De zaak in het kort
In deze zaak behandelt de rechtbank Gelderland een kort geding tussen een Vereniging van Eigenaren (VvE) en een appartementseigenaar. De VvE heeft een geschil met de eigenaar over een zonder toestemming geplaatste aanbouw op het dakterras van het appartement. Eerder is de eigenaar door de rechtbank veroordeeld om de aanbouw te verwijderen op straffe van een dwangsom. De VvE vordert nu een verhoging van de dwangsommen omdat zij vindt dat de eigenaar niet volledig heeft voldaan aan het vonnis. De voorzieningenrechter wijst het verzoek van de VvE af.
Het verloop van het proces en de feiten
De eigenaar van het betreffende appartement heeft in mei 2020 een aanbouw op het dakterras geplaatst zonder de vereiste toestemming van de VvE. Deze toestemming werd nadien geweigerd en ook een verzoek om vervangende machtiging werd door de kantonrechter afgewezen.

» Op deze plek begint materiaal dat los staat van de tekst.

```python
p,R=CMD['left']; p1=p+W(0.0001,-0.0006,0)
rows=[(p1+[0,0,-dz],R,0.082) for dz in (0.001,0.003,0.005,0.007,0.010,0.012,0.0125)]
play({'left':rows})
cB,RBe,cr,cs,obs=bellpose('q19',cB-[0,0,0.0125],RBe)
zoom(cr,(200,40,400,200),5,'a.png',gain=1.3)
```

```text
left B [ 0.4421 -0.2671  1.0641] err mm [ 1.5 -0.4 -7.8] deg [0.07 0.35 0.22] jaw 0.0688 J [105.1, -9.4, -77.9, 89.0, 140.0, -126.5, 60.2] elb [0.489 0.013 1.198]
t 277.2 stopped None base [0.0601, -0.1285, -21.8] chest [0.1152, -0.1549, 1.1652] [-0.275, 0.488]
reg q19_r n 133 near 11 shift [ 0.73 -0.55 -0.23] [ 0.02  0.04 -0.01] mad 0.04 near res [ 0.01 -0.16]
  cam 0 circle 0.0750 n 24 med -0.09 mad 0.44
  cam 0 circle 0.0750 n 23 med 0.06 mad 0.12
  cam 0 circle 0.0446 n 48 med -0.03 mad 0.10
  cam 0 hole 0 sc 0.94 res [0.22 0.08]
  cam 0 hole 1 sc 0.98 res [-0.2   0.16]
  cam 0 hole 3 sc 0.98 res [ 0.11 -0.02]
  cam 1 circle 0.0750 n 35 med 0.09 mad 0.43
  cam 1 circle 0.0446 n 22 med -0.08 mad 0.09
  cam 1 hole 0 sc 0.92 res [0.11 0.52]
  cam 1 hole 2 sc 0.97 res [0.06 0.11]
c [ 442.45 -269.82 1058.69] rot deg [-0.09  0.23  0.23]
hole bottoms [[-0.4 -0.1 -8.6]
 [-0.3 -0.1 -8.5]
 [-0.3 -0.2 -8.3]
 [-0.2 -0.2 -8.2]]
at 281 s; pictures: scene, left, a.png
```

Het gerechtshof bevestigde deze beslissing. In een bodemprocedure heeft de rechtbank Gelderland in juli 2023 geoordeeld dat de eigenaar in strijd handelde met de splitsingsakte en veroordeelde de eigenaar om de aanbouw binnen 90 dagen te verwijderen, onder verbeurte van een dwangsom van € 500 per dag tot een maximum van € 30.000.
Ondanks de betekening van het vonnis in oktober 2024, constateerde een deurwaarder in april 2025 dat de aanbouw nog niet was verwijderd. De VvE sommeerde de eigenaar tot betaling van de volledige dwangsommen. Op een vergadering in april 2025 kreeg het bestuur van de VvE een volmacht om verdere juridische stappen te ondernemen. De eigenaar heeft inmiddels de aanbouw verwijderd, maar de VvE stelt dat niet alles is verwijderd en dat het dakterras niet volledig is hersteld.
De beslissing van de rechtbank.
De voorzieningenrechter behandelt de vraag of de eigenaar heeft voldaan aan de veroordeling uit het vonnis van juli 2023. Volgens de rechter heeft de eigenaar het frame en de houten constructie van de aanbouw verwijderd, zoals vereist. De VvE stelt dat er nog wandpanelen en een keukenblok op het dakterras staan, maar de rechter oordeelt dat deze niet onder de oorspronkelijke veroordeling vallen. Het vonnis sprak enkel over de verwijdering van het frame en de houten constructie die aan de luifel en vloer waren bevestigd.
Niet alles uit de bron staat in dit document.